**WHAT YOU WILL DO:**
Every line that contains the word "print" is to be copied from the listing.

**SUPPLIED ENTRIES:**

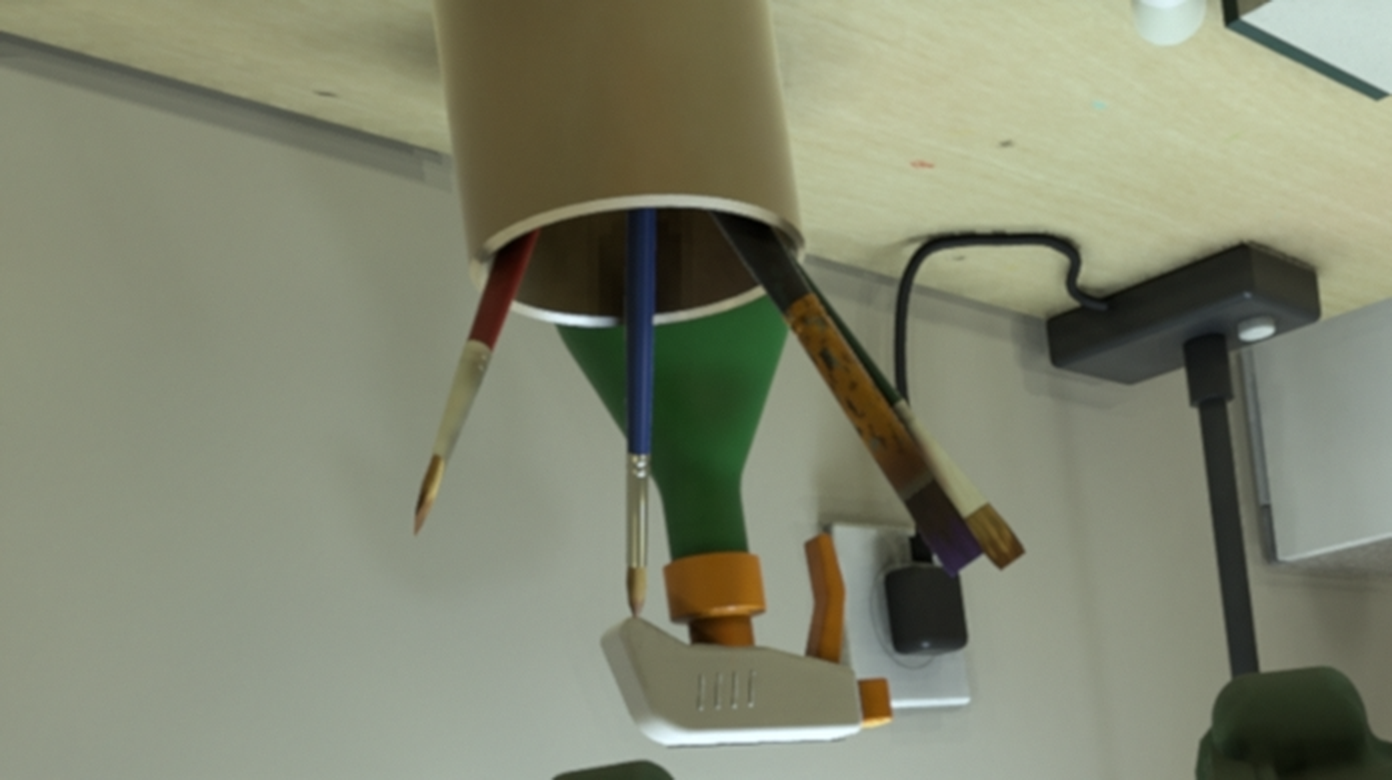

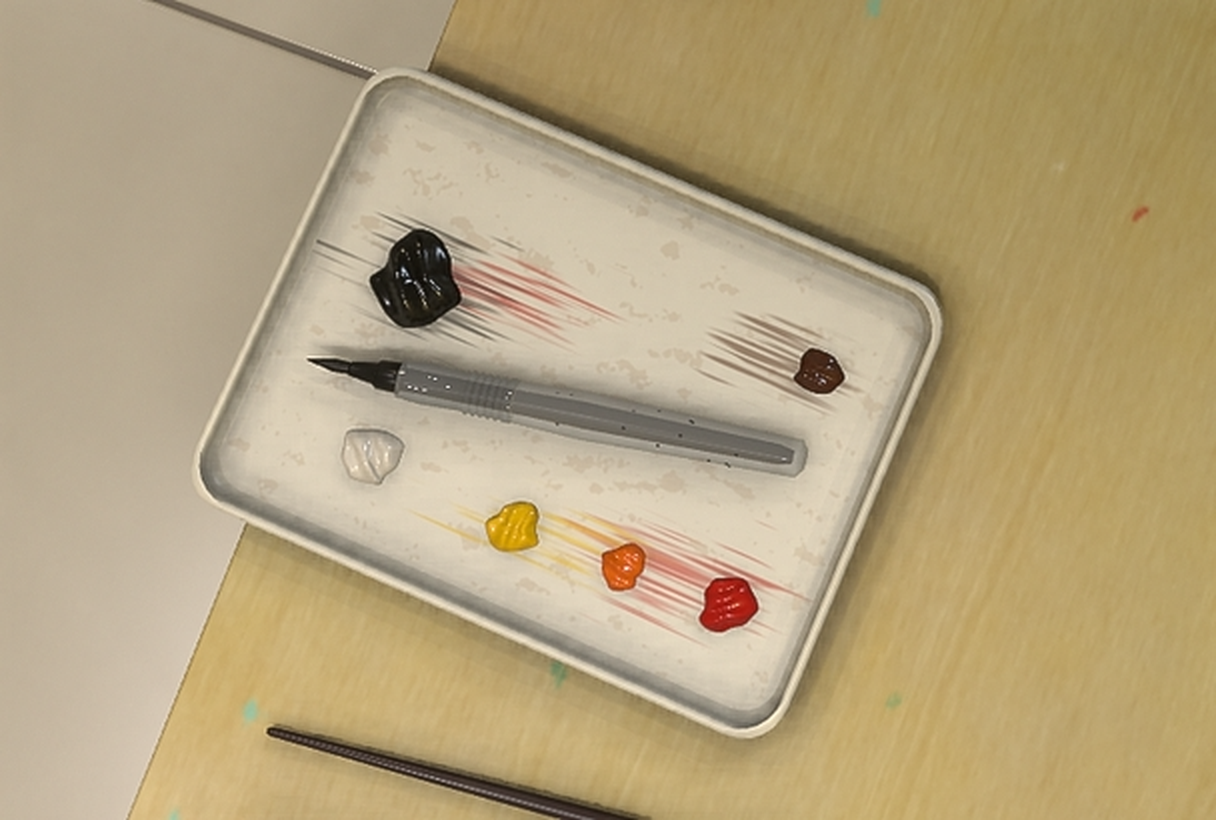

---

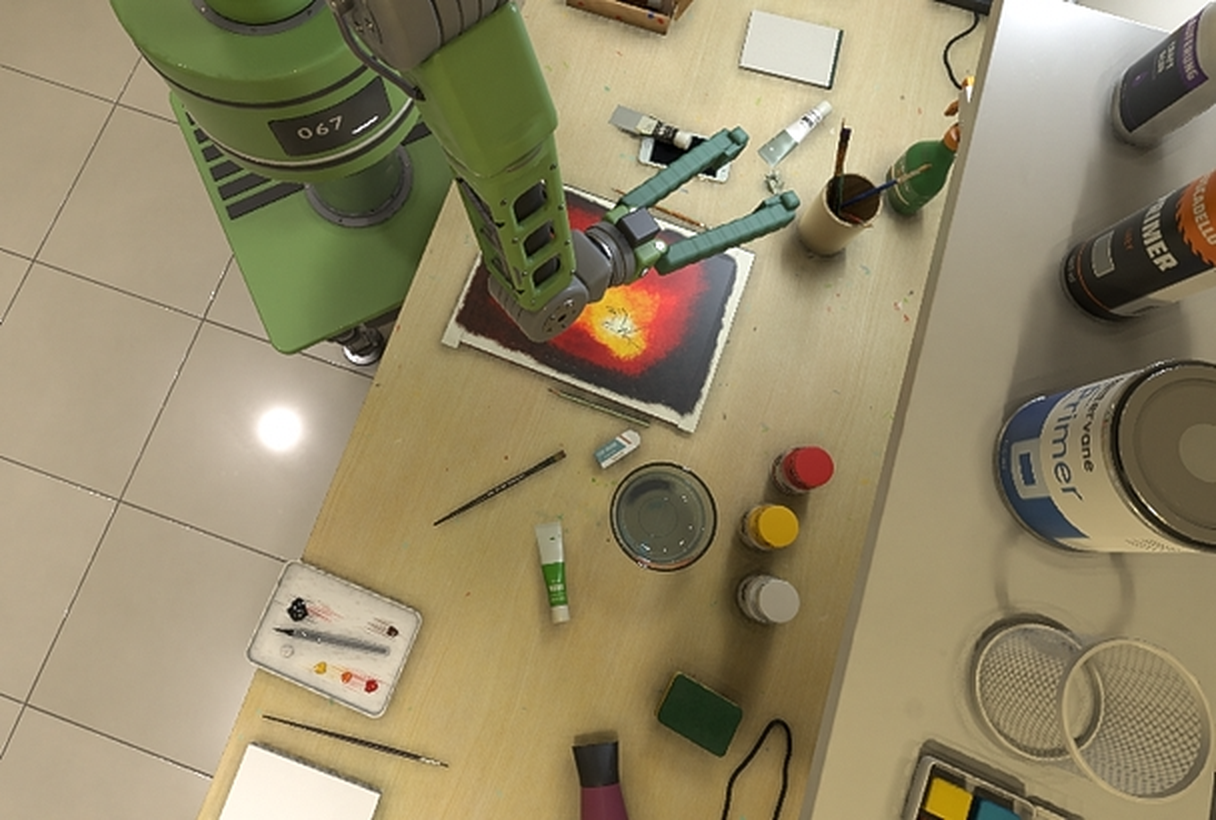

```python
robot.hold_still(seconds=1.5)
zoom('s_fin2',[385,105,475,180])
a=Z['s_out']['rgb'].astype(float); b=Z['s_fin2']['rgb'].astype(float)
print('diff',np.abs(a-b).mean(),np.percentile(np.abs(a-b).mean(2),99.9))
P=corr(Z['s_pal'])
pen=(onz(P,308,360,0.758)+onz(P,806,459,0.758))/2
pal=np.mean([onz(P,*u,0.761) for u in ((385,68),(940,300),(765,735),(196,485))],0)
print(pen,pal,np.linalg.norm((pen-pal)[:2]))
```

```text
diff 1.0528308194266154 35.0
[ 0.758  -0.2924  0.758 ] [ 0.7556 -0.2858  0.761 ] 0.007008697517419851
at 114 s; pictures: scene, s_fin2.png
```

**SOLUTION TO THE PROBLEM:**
print('diff',np.abs(a-b).mean(),np.percentile(np.abs(a-b).mean(2),99.9))
print(pen,pal,np.linalg.norm((pen-pal)[:2]))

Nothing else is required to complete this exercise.